Washington, D.C. – Cars, credit and home repair and construction once again topped the list of complaints made to state and local consumer protection agencies, according to a survey by the Consumer Federation of America (CFA) and the North American Consumer Protection Investigators (NACPI). Thirty-eight agencies from across the United States provided information about the most common, fastest-growing, and worst complaints they received in 2011. They were also asked about new types of consumer problems, what their biggest achievements and challenges were last year, and what new laws are needed to better protect consumers.
“State and local agencies are essential components of the consumer protection system in the United States,” said Susan Grant, Director of Consumer Protection at CFA. “Their services save consumers and businesses money, relieve the burden on courts, foster confidence in government, keep the public safe, and help ensure fairness in the marketplace.”
“The information compiled in the survey helps us as consumer protection agencies follow trends in consumer fraud, educate the public, and share information with each other, which will ultimately assist us in our investigations against fraud,” said Tonya Hetzler, Interim President of NACPI.
Top Ten Complaints
1. Auto: Misrepresentations in advertising or sales of new and used cars, lemons, faulty repairs, leasing and towing disputes
2. Credit/Debt: Billing and fee disputes, mortgage modifications and mortgage-related fraud, credit repair, debt relief services, predatory lending, illegal or abusive debt collection tactics
3. Home Improvement/Construction: Shoddy work, failure to start or complete the job
4. Retail Sales: False advertising and other deceptive practices, defective merchandise, problems with rebates, coupons, gift cards and gift certificates, failure to deliver
5. Utilities: Service problems or billing disputes with phone, cable, satellite, Internet, electric and gas service
6. Services: Misrepresentations, shoddy work, failure to have required licenses, failure to perform
7. (Tie) Internet Sales: Misrepresentations or other deceptive practice, failure to deliver online purchases; Landlord/Tenant: Unhealthy or unsafe conditions, failure to make repairs or provide promised amenities, deposit and rent disputes, illegal eviction tactics
8. Fraud: Bogus sweepstakes and lotteries, work-at-home schemes, grant offers, fake check scams, the grandparent scam and other common frauds
9. Real Estate: Timeshare sales and resales, retirement communities and assisted living facilities, real estate fraud
10. (Tie) Household Goods: Misrepresentations, failure to deliver, faulty repairs in connection with furniture or appliances; Home Solicitations: Misrepresentations or failure to deliver in door-to-door, telemarketing or mail solicitations, do-not-call violations
Other Key Survey Findings
- The top five fastest-growing complaints were about fraud, debt collection abuses, Do Not Call violations, mortgage-related problems, and home improvement.

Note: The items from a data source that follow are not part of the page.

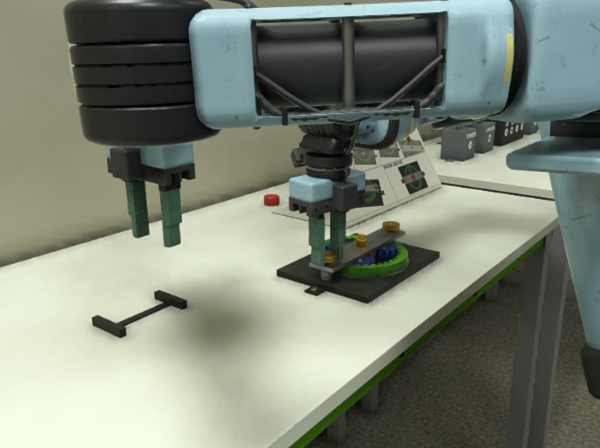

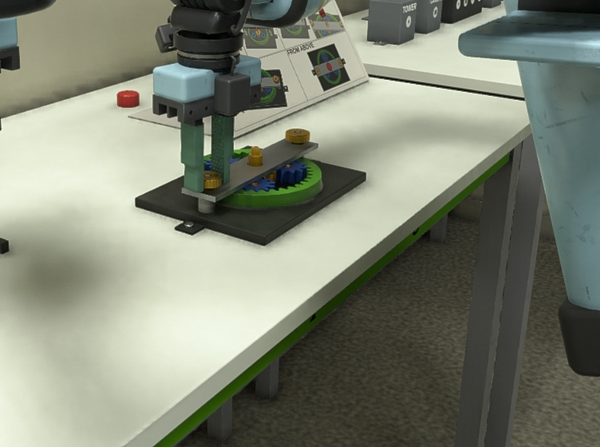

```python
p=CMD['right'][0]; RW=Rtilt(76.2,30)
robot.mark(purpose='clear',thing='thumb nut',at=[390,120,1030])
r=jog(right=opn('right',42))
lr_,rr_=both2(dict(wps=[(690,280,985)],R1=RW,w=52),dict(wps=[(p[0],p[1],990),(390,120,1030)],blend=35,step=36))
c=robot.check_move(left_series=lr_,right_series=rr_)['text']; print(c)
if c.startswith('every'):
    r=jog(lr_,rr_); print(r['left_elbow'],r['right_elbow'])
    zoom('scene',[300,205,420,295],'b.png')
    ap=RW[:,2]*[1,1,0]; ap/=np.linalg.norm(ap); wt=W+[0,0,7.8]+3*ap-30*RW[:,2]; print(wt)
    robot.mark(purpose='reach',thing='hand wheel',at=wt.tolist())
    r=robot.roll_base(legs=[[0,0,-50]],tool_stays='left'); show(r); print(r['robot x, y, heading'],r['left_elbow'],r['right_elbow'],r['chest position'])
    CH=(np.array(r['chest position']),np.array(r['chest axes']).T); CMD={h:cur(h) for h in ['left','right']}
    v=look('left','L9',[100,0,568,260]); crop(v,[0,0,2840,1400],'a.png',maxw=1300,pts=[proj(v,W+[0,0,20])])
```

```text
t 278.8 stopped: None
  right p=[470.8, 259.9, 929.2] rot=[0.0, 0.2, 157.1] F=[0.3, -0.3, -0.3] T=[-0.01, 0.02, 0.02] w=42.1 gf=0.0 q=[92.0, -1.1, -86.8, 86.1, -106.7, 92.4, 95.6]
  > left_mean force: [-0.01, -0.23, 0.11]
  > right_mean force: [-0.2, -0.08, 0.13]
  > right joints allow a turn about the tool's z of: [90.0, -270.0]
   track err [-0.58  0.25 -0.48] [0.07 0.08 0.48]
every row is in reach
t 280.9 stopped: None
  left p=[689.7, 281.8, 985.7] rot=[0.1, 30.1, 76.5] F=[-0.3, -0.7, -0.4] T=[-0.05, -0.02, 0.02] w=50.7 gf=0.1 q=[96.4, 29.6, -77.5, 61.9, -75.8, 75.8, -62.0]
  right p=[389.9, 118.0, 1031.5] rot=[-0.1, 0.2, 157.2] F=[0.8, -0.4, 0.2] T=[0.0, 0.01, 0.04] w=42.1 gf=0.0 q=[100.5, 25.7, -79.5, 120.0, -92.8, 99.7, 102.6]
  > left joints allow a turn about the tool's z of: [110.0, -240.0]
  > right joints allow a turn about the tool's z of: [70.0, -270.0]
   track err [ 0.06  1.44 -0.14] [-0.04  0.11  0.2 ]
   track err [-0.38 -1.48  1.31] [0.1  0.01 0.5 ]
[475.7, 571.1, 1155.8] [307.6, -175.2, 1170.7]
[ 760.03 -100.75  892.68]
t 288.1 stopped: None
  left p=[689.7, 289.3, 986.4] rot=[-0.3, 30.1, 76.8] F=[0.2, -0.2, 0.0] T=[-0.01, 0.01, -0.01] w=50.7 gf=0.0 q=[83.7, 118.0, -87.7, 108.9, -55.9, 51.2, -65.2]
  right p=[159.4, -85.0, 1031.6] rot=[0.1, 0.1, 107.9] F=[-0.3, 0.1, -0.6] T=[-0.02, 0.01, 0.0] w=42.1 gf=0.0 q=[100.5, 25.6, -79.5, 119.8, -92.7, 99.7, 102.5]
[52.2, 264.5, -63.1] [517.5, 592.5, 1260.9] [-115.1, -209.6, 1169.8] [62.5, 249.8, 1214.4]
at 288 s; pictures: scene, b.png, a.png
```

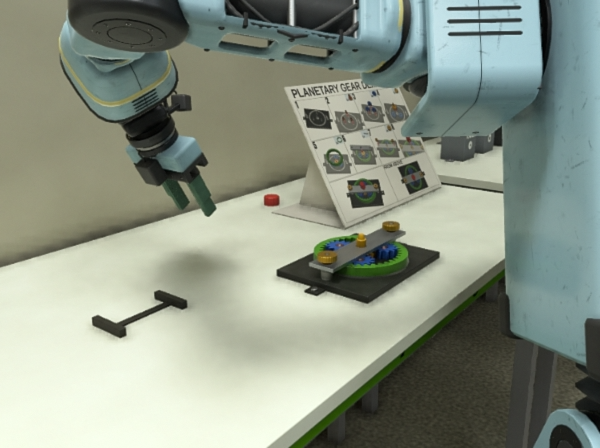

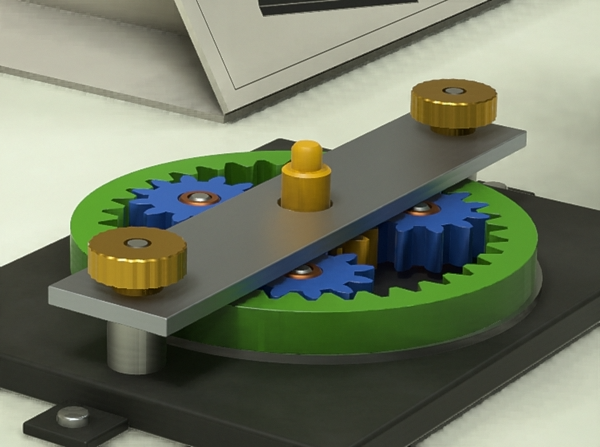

- The top five worst complaints involved mortgage-related problems, home improvement, timeshare sales and resales, Internet sales, and fraud.
- New types of consumer problems that agencies dealt with last year covered a wide spectrum of subjects, from bedbugs in apartments to penny auctions on the Internet, from gold buying companies to telemarketing and mail solicitations for home repairs disguised as “free” energy audits. Some agencies also noted that scammers are exploiting a new form of payment, prepaid card products, to get cash from consumers.
- Budget cuts and limited resources were most frequently cited as the biggest challenges that state and local consumer protection agencies faced last year. Another major challenge was the evolving nature of fraud and the fact that many scammers are located in other countries, complicating efforts to resolve complaints.
Agencies provided many suggestions for strengthening consumer protection, including prohibiting mandatory arbitration in consumer contracts, assessing stiffer penalties for operating without required licenses or registration, providing consumers with greater legal protection from unwanted online tracking and other invasions of their privacy, requiring that all businesses including online companies provide their names and other information to make it easier to identify and contact them, regulating business such as Internet cafes and dating services, and creating the equivalent of Interpol to help U.S. law enforcement agencies take action against scammers located in other countries.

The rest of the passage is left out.